Семья. Кто-то предлагал законодательным путём запретить жениться беднякам. Несомненно, что это был сострадательный человек. Что я, с моим заработком, могу дать семье? Ни сносной в смысле удобств жизни жене, ни достаточно хорошего воспитания детям. Глупо всё! И непоправимо глупо, ибо сумма потребностей человека переросла сумму его сил. Это не исправить распределением богатства без того, чтобы не выбросить из жизни нашего брата нейрастеника.

Зачем это я философствую? Вот тоже милая культурная привычка, что-то вроде пьянства, по её воздействию на организм!..»

Он повернулся на бок, поправил подушку под головой и, крест-накрест положив ладони рук на плечи, закрыл глаза.

Ему вспомнился разговор с извозчиком, который вёз его давеча с базара. Это был обтёрханный, хлибкий мужичонка, какой-то несчастный, унылый, разбитый.

— Али я такой мизгирь был год-другой тому назад? Эх ты! Куда те! Я в дворниках в ту пору жил у одной купчихи, у Заметовой. Слыхали? У неё, значит. Житьё было очень даже приятное. Подручный был, работы мало. Ну, я у безделья и задумался… Над чем? А так, вопче… надо всем… Рази, ежели правильным-то глазом посмотреть на жизнь, — не задумаешься?

Дьявол, первое дело.
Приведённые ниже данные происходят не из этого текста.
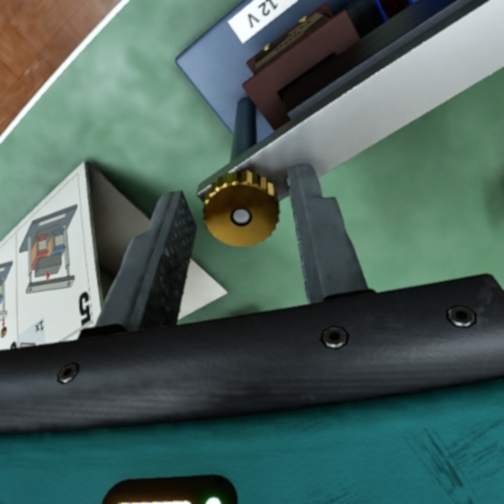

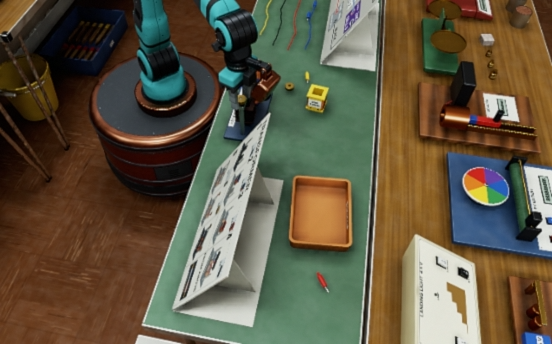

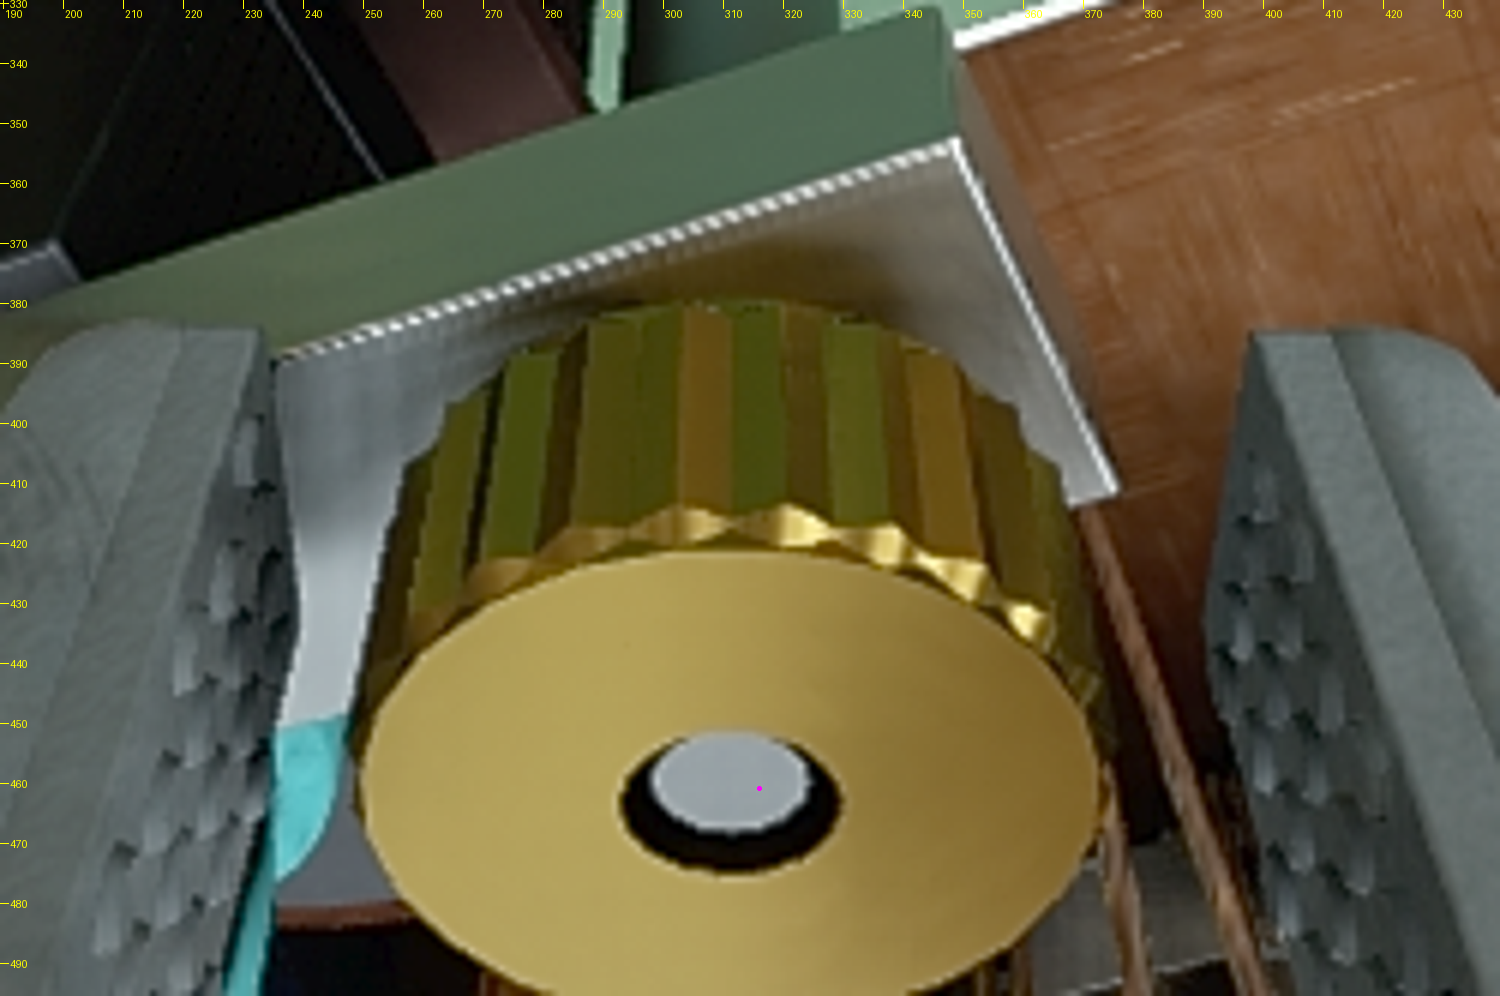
Чуть ты что — а он тебя своим духом и опахнул. Ну, ты сейчас, первое дело, — точку свою и потеряешь, с линии, значит, сшибёшься, и пошёл колобродить. Будто чего ищешь; а чего искать? Первое дело — себя самого надо найти, своё, значит, приспособление в жизни. Нашёл ты это — ну и здравствуй. Так-то…

— …Купчиха эта, верно, скупущая. Но и деньжищев у неё — страхи! Ужасти! Накопила, дьявол. Капитолина Петровна звать-то её. А куда вот накопила? Спросите её — не скажет. Не знат, ей-ей, не знат! Умрёт ведь, как все люди; уж это первое дело! А рази для смерти-то деньжищи требуются? Очень даже маленько для смерти человеческой нужно! Так-то, сударь мой?
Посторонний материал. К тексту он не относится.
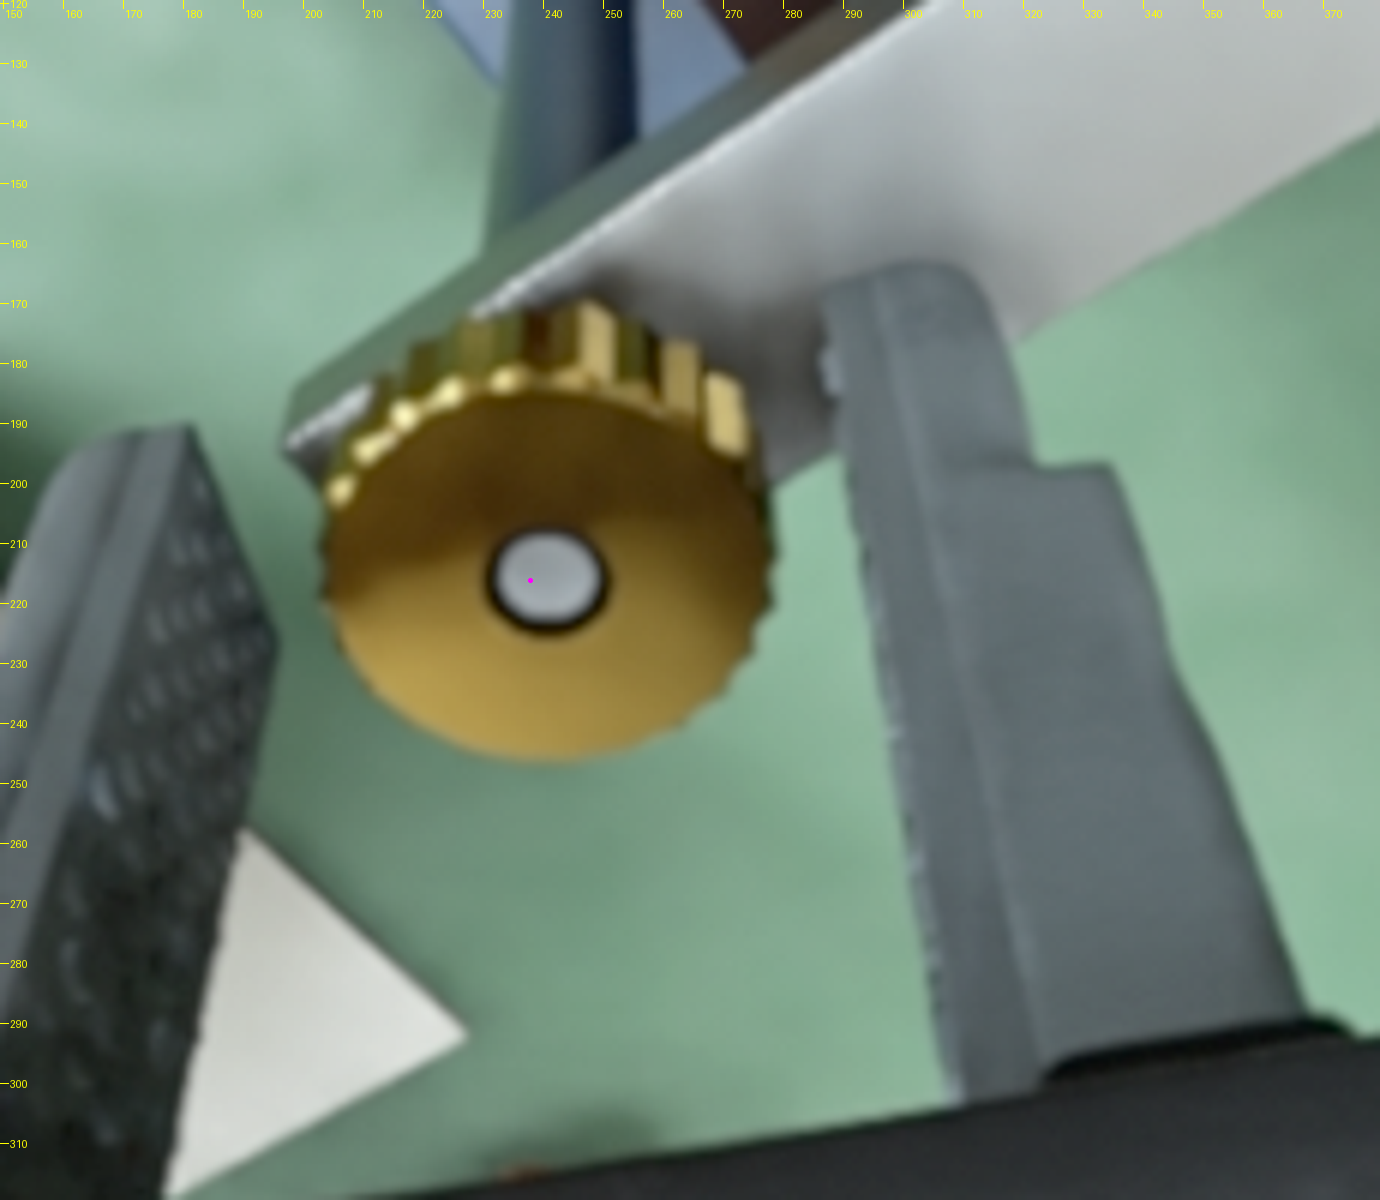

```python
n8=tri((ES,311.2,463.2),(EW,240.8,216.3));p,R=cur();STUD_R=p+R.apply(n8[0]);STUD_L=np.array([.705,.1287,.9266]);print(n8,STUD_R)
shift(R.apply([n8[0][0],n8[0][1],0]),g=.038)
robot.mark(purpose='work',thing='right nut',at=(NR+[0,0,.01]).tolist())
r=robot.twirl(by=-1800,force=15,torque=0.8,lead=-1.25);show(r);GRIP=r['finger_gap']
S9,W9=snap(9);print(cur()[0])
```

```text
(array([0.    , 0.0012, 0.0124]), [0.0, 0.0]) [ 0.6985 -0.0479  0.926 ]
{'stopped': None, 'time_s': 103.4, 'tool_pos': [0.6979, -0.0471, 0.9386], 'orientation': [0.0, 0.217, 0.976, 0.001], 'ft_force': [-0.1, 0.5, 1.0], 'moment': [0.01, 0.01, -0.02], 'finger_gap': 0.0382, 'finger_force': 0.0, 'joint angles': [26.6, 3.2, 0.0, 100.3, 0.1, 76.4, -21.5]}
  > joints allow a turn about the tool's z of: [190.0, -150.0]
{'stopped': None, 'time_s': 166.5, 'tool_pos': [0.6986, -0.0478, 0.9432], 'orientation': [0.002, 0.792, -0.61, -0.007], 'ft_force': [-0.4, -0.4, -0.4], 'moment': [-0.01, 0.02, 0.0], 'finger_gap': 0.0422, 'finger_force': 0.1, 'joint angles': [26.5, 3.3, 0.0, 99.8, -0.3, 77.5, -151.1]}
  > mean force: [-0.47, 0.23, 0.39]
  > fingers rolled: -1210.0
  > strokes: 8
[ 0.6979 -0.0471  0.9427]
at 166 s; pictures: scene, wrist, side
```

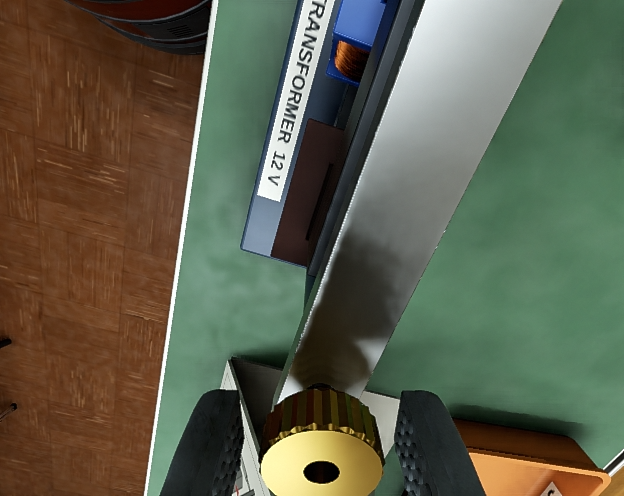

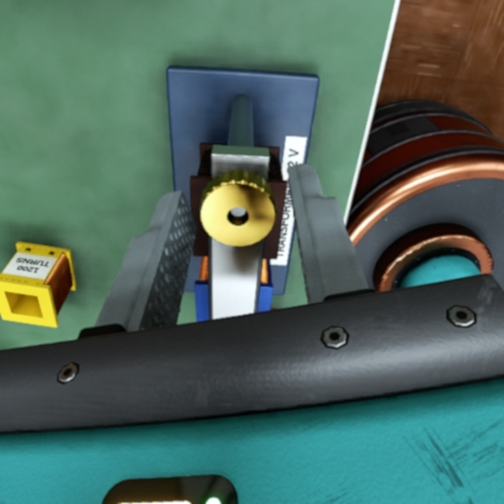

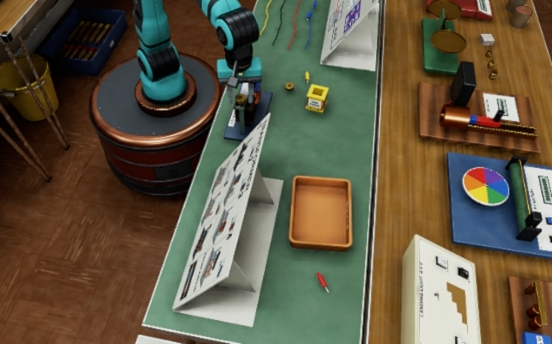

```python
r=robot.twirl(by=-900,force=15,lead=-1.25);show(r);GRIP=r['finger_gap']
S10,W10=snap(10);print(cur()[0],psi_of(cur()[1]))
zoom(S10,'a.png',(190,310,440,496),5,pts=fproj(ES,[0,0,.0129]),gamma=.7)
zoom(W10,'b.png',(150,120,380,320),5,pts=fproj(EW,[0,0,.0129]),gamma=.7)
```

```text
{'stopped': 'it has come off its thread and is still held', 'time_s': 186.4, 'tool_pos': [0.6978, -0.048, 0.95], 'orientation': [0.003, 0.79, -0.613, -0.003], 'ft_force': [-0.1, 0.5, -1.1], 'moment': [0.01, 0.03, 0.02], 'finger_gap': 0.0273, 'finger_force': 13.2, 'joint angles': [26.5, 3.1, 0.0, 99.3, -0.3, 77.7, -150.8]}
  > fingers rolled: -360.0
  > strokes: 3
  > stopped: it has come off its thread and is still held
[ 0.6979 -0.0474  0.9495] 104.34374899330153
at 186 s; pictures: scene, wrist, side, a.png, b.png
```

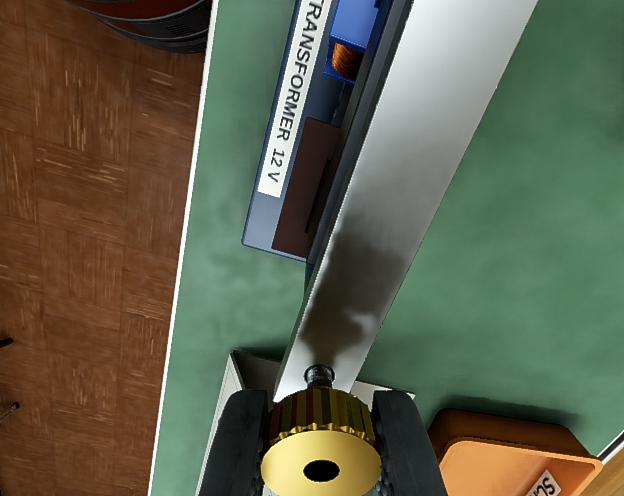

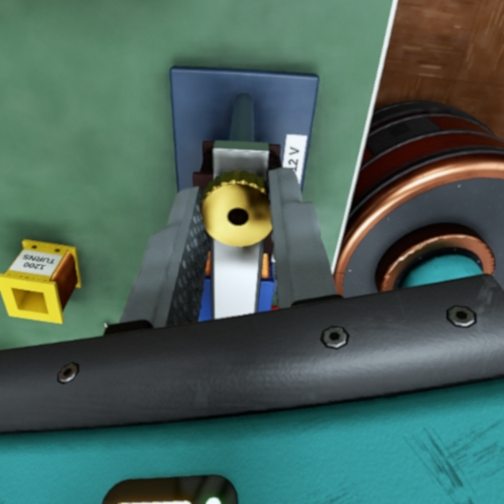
— …Чево-с? Так точно… Сродственников у ней нет. Одна, как перст. Как сова в дупле, в своём-то дому. Прислуга вся у неё — трое. Кучер, да я, дворник, значит, да Маришка такая есть; злющая стерва — в кухарках… Только всего! Гостят там и разные монашки, странницы и прочие эдакие народы. И как только они её не придушат однажды — богу известно. А надо бы её придушить, — потому как она совсем бесполезная тварь для господа. Но его воля, и ему это знать. Мы не судьи. А что сохранно живёт, это даже очень удивительно. Одна ведь, судите сами!

Хлясть её по чувствительному месту разок и — твои капиталы. Надо думать, кто-нибудь догадается про это. Счастлив будет, коли умно сделает! Ну, но, ты, трясогузица!

Извозчик болтал, чмокал на лошадь, ёрзал по облучку и то и дело оборачивал к Павлу Николаевичу своё маленькое, опухшее от пьянства лицо. Глаза у него были серенькие, живые, с красными воспалёнными веками, нос, как луковица, и на обеих щеках сине-багровые пятна от мороза.

— Здорово я пил водку! — восхищённо восклицал он и улыбался во всю рожу от сознания своего удальства.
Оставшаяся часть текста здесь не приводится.